Methods for identifying copies of a representative
Once one has identified representative TEs using any of the aforementioned methods, the next step is to identify the copies in their respective families. This step is necessary since a family can be composed by fragments and degenerate elements that would not have been identified by the previous step. The way this is implemented depends on your goal: if you desire only to mask the genome, it is sufficient to do a simple similarity search with a program such as BLAST or FASTA, or HMM, to identify sequences similar to your queries. However, if your goal is to study the biology of TEs, you must take into account some of the biological factors of TE evolution to get useful data. The main problem with finding copies of an element is that similarity searches will give fragmented annotations if the target sequence has a large insertion or deletion or has diverged sufficiently. Therefore in order to have a proper annotation one has to chain fragments together to properly define a copy.
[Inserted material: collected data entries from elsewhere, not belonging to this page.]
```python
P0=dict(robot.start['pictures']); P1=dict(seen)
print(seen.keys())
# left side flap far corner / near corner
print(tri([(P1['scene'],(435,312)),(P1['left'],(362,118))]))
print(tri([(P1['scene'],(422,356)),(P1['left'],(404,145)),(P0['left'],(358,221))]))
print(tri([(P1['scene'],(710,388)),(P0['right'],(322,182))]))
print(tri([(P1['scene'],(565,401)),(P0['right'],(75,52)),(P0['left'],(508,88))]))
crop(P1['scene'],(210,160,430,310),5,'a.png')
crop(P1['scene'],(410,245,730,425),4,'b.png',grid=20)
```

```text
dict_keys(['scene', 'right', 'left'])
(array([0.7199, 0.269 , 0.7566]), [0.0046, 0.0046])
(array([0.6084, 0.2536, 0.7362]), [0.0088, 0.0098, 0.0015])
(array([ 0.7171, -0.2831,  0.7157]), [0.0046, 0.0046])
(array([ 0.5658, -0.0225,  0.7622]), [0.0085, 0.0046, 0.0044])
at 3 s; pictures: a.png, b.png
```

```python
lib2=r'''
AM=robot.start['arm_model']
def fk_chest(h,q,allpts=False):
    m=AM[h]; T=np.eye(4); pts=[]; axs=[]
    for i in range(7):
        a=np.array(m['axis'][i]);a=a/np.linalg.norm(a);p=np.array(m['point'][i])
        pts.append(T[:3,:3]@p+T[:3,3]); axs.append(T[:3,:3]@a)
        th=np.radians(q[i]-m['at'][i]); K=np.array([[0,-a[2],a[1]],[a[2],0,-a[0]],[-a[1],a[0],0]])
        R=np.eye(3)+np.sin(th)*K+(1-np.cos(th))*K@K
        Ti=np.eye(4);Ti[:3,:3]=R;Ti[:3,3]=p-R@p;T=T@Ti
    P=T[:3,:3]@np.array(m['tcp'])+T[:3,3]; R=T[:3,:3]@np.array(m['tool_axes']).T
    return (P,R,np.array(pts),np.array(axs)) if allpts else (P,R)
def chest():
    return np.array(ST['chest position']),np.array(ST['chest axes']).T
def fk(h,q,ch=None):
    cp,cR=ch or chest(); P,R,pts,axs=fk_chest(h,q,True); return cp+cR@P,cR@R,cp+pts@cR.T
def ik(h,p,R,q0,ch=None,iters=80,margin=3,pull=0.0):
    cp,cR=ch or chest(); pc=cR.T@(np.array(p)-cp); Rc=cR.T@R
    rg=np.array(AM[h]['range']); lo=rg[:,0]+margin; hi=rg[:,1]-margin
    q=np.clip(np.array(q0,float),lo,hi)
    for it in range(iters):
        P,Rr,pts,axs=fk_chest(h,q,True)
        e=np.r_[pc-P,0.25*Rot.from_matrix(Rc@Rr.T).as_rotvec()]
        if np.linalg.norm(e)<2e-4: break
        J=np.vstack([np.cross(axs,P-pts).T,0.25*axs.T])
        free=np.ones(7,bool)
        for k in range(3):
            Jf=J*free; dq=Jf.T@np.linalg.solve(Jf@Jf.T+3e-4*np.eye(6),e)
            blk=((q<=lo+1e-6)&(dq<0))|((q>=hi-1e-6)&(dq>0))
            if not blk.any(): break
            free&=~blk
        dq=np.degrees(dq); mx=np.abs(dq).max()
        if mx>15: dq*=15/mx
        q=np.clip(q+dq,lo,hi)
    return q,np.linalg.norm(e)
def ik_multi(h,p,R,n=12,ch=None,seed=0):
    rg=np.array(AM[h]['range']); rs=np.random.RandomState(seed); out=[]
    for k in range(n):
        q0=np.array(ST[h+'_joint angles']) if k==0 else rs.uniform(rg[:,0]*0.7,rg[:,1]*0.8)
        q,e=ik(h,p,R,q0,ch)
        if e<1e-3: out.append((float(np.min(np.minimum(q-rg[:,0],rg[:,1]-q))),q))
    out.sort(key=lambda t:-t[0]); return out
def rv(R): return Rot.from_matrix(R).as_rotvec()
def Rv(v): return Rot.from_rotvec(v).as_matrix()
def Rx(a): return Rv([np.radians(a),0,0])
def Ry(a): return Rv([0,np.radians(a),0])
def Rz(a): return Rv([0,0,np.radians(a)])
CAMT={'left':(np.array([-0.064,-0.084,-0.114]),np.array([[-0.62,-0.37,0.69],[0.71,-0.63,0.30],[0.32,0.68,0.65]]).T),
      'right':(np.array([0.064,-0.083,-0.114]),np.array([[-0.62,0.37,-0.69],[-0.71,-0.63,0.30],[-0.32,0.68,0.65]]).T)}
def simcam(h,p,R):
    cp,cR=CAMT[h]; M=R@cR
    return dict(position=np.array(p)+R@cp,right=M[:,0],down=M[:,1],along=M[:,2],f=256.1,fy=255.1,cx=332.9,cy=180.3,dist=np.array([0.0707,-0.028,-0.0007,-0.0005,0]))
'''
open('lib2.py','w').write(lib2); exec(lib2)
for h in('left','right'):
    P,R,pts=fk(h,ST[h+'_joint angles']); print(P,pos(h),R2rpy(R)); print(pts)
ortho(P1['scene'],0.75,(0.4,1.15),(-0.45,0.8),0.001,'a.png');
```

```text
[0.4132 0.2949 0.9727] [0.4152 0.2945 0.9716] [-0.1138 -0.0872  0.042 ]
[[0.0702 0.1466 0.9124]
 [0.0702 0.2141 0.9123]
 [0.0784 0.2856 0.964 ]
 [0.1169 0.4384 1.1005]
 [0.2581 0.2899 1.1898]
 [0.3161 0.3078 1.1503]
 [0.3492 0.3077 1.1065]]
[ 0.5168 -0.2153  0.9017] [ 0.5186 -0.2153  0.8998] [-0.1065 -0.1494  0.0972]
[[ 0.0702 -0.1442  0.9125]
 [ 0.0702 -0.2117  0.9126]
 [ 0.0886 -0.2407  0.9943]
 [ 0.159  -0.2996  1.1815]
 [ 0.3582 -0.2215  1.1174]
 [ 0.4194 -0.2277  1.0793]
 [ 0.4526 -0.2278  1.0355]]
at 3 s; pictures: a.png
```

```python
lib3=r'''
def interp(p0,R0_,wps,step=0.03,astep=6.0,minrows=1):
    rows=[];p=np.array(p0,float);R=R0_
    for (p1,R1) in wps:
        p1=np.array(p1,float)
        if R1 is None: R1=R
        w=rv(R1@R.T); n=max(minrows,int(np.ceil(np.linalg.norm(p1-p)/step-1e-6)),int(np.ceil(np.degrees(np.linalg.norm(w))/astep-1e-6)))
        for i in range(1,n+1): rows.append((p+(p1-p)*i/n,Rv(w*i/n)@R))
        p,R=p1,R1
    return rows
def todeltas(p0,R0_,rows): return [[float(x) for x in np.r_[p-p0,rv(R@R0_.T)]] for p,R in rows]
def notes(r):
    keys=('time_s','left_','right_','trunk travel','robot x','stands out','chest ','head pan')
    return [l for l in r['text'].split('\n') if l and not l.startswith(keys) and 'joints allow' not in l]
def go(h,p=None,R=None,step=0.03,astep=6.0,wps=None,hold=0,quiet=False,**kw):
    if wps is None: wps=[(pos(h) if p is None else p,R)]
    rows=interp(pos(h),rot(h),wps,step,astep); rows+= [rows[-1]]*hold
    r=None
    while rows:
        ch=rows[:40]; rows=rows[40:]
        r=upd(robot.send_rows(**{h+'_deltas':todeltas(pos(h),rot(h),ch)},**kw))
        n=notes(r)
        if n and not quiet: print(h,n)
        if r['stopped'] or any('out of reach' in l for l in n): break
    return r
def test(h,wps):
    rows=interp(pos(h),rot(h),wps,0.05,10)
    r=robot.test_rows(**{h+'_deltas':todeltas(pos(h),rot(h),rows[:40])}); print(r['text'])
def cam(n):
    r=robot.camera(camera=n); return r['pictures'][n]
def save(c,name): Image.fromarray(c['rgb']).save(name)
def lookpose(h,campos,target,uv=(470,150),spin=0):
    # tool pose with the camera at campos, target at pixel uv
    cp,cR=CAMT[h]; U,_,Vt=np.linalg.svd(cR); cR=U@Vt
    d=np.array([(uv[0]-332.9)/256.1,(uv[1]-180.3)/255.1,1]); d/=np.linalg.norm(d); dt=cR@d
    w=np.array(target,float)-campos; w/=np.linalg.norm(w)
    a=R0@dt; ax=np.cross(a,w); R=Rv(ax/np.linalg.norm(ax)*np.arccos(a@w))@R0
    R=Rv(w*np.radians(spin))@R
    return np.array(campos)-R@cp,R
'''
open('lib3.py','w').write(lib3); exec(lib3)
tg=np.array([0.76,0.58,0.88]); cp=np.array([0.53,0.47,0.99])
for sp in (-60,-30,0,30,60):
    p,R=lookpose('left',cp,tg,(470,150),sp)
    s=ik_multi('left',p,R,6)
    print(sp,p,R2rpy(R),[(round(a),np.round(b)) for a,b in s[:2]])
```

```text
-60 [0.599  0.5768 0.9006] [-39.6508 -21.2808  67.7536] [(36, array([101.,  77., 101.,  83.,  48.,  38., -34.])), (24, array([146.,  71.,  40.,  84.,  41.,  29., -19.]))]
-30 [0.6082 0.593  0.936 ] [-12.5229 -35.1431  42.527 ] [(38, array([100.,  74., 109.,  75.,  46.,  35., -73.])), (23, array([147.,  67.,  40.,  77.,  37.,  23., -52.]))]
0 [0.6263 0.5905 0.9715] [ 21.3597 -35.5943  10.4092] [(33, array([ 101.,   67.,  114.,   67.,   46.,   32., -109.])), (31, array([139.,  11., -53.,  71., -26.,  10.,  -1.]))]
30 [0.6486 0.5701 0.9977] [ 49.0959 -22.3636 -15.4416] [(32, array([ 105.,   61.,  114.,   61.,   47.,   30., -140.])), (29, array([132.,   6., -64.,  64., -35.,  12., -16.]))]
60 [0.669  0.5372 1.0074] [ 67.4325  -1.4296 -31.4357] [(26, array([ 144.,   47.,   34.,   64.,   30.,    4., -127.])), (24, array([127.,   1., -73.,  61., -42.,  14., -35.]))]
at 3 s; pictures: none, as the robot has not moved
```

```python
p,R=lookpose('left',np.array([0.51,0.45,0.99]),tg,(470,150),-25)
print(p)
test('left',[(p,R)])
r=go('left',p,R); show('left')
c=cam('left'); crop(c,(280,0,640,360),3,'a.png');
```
This is implemented in the context of certain pipelines for example MATCHER in the REPET pipeline (Quesneville et al. 2005; Flutre et al. 2011) which uses a dynamic programming algorithm to chain collinear fragments and then resolve overlaps. Another program is Greedier (Li, Kahveci, and Settles 2008) which uses a graph-based algorithm to link fragments based on maximizing its total alignment score. Both of these algorithms are embedded in their respective pipelines and cannot be used independently.